Berliner Staatsanwalt soll Arzt bei Steuerbetrug unterstützt und Daten missbraucht haben
Philipp MeyerBerliner Staatsanwalt soll Arzt bei Steuerbetrug unterstützt und Daten missbraucht haben
Ein Berliner Staatsanwalt sieht sich schweren Vorwürfen der Pflichtverletzung und der Verstrickung in einen Umsatzsteuerbetrug ausgesetzt. Dem Beamten wird vorgeworfen, seine Position missbraucht zu haben, um einem Arzt bei der Hinterziehung von Mehrwertsteuer zu helfen und gleichzeitig öffentliche Gelder für persönliche Bereicherung veruntreut zu haben. Den Ermittlungsbehörden zufolge griff der Staatsanwalt über Jahre hinweg auf vertrauliche Akten zu und wusch Geld.
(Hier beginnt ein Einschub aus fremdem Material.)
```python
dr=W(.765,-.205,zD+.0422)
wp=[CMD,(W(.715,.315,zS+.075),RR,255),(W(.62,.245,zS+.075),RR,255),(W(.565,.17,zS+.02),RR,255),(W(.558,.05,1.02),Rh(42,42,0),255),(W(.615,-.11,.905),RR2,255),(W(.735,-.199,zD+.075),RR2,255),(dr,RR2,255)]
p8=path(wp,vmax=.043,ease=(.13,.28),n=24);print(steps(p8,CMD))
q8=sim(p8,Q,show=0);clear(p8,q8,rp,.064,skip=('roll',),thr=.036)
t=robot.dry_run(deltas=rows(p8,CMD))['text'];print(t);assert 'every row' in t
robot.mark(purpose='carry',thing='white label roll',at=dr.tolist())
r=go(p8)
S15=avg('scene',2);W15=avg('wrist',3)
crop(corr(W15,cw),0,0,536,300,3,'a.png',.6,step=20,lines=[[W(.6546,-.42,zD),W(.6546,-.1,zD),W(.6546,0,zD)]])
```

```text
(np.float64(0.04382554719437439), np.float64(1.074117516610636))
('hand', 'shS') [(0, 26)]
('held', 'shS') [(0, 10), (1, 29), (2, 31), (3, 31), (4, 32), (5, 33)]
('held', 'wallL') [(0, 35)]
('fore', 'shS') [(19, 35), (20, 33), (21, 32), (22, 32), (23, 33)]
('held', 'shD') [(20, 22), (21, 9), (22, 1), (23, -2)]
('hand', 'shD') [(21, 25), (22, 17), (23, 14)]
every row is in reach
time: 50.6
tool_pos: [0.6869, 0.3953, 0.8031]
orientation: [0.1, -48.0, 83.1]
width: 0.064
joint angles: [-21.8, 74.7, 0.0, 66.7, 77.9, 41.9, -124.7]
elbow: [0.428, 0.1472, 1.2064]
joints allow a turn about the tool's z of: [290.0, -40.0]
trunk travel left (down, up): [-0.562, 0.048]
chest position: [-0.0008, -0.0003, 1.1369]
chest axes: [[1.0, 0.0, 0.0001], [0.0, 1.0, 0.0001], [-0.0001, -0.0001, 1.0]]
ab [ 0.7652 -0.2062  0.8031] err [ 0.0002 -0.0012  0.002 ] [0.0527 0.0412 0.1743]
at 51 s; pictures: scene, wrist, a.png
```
Der Staatsanwalt soll dem Arzt zwischen 2018 und 2020 dabei geholfen haben, die Mehrwertsteuer zu umgehen. Das Schema umfasste die nicht deklarierte Abrechnung medizinischer Leistungen und die Annahme von Bargeldzahlungen. Um den Betrug zu verschleiern, überwies er laut Angaben äquivalente Summen von seinem eigenen Konto auf das Privatkonto des Arztes und wusch auf diese Weise rund 62.000 Euro.
Die Ermittler werfen dem Staatsanwalt zudem vor, sich unbefugt Zugang zur Datenbank der Berliner Staatsanwaltschaft verschafft zu haben. Er soll sensible Patientendaten abgerufen und an den Arzt weitergegeben haben, um diesem bei der Eintreibung von Schulden zu helfen. Die Anklageschrift argumentiert, dass diese unrechtmäßigen Datenabfragen das öffentliche Vertrauen in die Strafverfolgungsbehörden untergraben hätten.
Neben den Betrugsvorwürfen wird dem Staatsanwalt vorgeworfen, Teile des Bargelds für private Zwecke abzugezweigt zu haben. Die Anklagebehörde geht davon aus, dass er das Geld für Urlaube, Drogen und sexuelle Dienstleistungen ausgab.
Die üblichen Karrierewege in der Berliner Justiz umfassen eine Ausbildung an Einrichtungen wie dem Kammergericht mit praktischen Phasen an Gerichten oder Staatsanwaltschaften. Über die früheren Tätigkeiten oder Fälle des Angeklagten vor diesem Verfahren liegen jedoch keine öffentlichen Informationen vor.
Dem Staatsanwalt drohen nun Anklagen wegen Umsatzsteuerhinterziehung, Geldwäsche und Amtsmissbrauchs. Die Steuerbehörde beziffert ihren Schaden auf etwa 62.000 Euro, während der Missbrauch sensibler Daten Bedenken hinsichtlich der Integrität der Justiz aufgeworfen hat. Die gerichtlichen Verfahren werden über den Ausgang des Falls entscheiden.